The thing about baseball more than any other sport is that having played a game, what you most want to do the next day is play it all over again. My aching bones certainly don't want to do it again, but my mind and heart do. But that is never possible (unless you play in the Major Leagues, and have six games a week). And it is certainly not possible for me this time as, in July, my competitive season has come to an end.

It's good to end with something new — and so on my last appearance I finally played my first game as a Herts Hawk. I have been on their roster all year, but spent most of my time trying to offer wisdom and experience (don't laugh) to the Raptors. Sadly it wasn't to be my first win of the season, as we were outplayed by an eight-man Sidewinders team.

The Hawks are a different bag of fish to the Raptors in many ways.

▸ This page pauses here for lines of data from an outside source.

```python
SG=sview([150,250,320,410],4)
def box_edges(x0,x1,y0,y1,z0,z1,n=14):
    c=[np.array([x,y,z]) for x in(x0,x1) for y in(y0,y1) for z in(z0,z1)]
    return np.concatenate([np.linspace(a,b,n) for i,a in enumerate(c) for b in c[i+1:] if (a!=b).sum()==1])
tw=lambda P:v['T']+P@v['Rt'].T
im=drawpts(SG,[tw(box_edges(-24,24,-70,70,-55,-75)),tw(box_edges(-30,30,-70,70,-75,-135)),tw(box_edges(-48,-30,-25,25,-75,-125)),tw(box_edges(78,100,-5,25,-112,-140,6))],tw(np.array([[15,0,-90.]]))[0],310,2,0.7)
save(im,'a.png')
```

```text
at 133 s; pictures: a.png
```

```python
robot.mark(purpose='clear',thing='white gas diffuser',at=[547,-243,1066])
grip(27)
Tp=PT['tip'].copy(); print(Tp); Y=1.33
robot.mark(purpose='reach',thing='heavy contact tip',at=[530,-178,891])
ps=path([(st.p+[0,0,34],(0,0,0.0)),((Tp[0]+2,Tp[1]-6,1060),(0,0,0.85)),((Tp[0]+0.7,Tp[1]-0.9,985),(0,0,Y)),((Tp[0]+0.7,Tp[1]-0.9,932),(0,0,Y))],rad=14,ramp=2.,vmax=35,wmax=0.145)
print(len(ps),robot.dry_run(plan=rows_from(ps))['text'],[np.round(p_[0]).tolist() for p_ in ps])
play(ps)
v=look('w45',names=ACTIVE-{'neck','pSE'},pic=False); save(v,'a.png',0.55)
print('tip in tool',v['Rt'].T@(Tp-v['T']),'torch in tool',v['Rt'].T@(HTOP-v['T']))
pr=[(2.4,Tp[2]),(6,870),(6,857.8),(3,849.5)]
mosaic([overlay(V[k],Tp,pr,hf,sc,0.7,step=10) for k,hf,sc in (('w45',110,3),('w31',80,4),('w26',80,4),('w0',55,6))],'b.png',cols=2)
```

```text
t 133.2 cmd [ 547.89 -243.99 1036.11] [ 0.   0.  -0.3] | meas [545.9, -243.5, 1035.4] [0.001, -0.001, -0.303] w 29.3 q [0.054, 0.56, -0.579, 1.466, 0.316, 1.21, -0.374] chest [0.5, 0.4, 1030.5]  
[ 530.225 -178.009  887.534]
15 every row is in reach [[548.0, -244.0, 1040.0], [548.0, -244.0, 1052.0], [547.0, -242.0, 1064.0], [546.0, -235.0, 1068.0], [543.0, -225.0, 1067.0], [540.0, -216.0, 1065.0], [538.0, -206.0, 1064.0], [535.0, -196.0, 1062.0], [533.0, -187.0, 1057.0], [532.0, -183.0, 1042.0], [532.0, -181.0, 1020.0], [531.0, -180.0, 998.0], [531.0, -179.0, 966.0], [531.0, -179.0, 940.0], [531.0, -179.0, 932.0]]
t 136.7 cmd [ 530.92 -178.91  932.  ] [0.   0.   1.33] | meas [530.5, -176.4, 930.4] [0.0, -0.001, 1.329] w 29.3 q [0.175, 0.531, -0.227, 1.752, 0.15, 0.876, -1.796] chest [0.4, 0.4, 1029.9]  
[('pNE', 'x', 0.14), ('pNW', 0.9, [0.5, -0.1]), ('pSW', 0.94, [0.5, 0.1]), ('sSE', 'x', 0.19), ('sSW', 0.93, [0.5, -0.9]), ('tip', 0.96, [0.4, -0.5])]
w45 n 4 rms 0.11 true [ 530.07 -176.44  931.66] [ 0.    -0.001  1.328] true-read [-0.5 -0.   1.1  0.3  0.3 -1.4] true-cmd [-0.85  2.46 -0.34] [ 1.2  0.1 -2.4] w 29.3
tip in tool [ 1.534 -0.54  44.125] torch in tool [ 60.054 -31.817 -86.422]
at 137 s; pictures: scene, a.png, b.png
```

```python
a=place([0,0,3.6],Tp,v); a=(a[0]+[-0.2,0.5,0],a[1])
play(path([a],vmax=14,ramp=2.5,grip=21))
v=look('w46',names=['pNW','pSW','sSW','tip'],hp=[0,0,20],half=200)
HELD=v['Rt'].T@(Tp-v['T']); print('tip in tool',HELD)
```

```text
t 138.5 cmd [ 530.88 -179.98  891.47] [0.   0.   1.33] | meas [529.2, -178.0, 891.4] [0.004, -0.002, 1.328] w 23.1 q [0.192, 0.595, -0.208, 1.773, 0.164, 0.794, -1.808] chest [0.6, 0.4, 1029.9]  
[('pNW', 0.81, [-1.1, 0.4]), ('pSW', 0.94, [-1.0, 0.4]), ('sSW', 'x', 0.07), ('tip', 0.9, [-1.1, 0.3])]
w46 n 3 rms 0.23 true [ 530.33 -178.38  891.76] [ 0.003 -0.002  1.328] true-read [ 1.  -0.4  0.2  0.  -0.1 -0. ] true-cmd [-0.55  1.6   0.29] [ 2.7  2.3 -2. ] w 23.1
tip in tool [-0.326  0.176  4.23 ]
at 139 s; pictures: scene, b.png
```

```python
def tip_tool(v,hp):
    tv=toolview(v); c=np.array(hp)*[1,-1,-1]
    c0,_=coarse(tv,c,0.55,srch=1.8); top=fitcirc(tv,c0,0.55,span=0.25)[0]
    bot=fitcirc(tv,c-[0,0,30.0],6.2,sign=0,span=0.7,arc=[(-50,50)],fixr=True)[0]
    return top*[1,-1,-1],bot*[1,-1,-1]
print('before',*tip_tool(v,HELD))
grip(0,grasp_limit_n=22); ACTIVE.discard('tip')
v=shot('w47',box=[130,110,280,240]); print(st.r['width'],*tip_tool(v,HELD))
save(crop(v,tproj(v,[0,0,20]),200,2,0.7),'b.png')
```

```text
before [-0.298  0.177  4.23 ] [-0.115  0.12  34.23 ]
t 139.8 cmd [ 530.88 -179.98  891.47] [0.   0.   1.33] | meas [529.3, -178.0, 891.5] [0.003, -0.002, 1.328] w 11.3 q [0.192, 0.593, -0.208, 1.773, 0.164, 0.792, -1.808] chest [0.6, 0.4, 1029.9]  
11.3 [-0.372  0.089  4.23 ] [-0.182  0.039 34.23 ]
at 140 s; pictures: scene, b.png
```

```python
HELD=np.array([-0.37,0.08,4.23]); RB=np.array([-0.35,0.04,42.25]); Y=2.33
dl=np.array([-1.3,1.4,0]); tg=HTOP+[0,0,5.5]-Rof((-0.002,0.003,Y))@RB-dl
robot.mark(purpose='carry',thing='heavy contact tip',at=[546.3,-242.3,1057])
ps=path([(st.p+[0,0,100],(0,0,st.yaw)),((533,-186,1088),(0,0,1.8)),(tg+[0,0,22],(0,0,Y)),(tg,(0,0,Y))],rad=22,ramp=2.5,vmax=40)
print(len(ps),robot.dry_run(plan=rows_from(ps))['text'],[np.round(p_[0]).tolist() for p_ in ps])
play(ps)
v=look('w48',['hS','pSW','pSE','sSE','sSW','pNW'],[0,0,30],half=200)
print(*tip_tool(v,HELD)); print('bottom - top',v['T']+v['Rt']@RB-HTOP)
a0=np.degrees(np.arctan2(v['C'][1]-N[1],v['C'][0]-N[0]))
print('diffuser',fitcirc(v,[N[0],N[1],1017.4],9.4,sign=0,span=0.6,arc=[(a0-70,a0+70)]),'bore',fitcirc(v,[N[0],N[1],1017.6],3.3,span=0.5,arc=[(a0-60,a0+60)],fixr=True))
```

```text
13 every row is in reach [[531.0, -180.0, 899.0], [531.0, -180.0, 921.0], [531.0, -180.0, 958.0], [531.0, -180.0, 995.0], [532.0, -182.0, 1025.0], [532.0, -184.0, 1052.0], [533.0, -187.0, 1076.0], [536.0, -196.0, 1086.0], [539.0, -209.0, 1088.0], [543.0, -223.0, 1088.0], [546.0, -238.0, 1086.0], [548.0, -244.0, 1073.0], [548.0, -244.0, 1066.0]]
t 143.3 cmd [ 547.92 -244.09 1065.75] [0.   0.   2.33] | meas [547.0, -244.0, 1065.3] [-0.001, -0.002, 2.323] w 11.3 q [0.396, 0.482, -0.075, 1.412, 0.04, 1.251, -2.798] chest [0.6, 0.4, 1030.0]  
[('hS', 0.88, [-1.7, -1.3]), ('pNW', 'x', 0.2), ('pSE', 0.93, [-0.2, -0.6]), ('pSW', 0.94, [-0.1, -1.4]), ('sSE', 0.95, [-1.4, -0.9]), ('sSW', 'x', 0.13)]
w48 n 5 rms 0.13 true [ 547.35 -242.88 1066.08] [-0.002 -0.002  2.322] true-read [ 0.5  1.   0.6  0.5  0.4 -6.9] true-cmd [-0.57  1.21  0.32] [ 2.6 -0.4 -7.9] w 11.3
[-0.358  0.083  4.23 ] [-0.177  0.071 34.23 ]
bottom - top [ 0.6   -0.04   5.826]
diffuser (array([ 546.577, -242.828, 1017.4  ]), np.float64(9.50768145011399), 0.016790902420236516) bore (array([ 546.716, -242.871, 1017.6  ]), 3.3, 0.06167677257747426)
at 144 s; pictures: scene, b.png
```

There is lots of talent on the team, and it plays with a positive spirit, but is probably disappointed with its results. I played a role in preventing the win this time around, so I am certainly not here to find fault! As further examples of the “value added” plays I was talking about last week, I caught two straightforward fly balls, but dropped two tougher balls which I had run down successfully but then needlessly put on the ground. It all exemplified the frustration I talked about last week.

It was a busy day in the outfield, and early in the game a booming hit came my way. It was sort of a fly ball, but was a little lower and a little faster than that. At first as I backtracked I thought I would make it, though it would be tough. For anyone who saw Ben Zobrist's catch for the Rays yesterday, it would have looked like that. But I didn't reach it, the ball bounced barely a yard shy of the home run fence and skipped over. I kicked myself about that, so you can imagine what I did later when I carefully chased down a shallow fly ball in left-centre, only to see it bobble out of my glove. I'm still not sure how I dropped it — guru Kal said I had overrun it, so he is probably right, but I maybe just didn't squeeze the glove at the right half-second.

I managed to redeem myself with two catches, and by hitting a 2-RBI double — so imagine my vibes when I then dropped another outfield ball! And that was to be my last actual play of the season. D'oh! Again it was shallow, a sinking liner, but I had seen it early and was running in so called off Tak from left field. I maybe took my eye off it as I saw him, though I should stress he did absolutely nothing wrong! Again I reached it and again the ball went down.

Other Hawks did a far better job than me, I am happy to say. Perrie made good plays from third base and, perhaps more importantly, smart plays. Knowing instantly where to throw the ball is one of the toughest things on the infield, and he did it with a sixth sense. Simon made a tremendous double play from shortstop, catching a bloop over his shoulder then making the quick throw to get the runner straying off second. And Greg showed me how it's done, taking a pop-up on the first base line even as the runner attempted to crash into him and put him off. He did crash into Greg, and they all went down in a heap, but the catch was made and the inning was over. Single-minded fielding.

So, for me, the season is over. Two weeks of work and then a summer holiday will keep me away from our remaining games. Despite my incessant grumbling on these pages, it has been great fun. Herts still shows the ideal way to play amateur sports — with passion to win, but with the ultimate aim of sharing the joy of playing. Raptors players have really come on, and have stuck with baseball despite learning some tough lessons. I don't think my own game has come on much, although I did get my first experiences of pitching and umpiring. On the positive side, I can say that after two years after stepping away from the outfield I can now volunteer myself to play almost anywhere on the diamond. Maybe next year, I'll be pulling on the tools of ignorance as the league's skinniest catcher …. OK maybe not.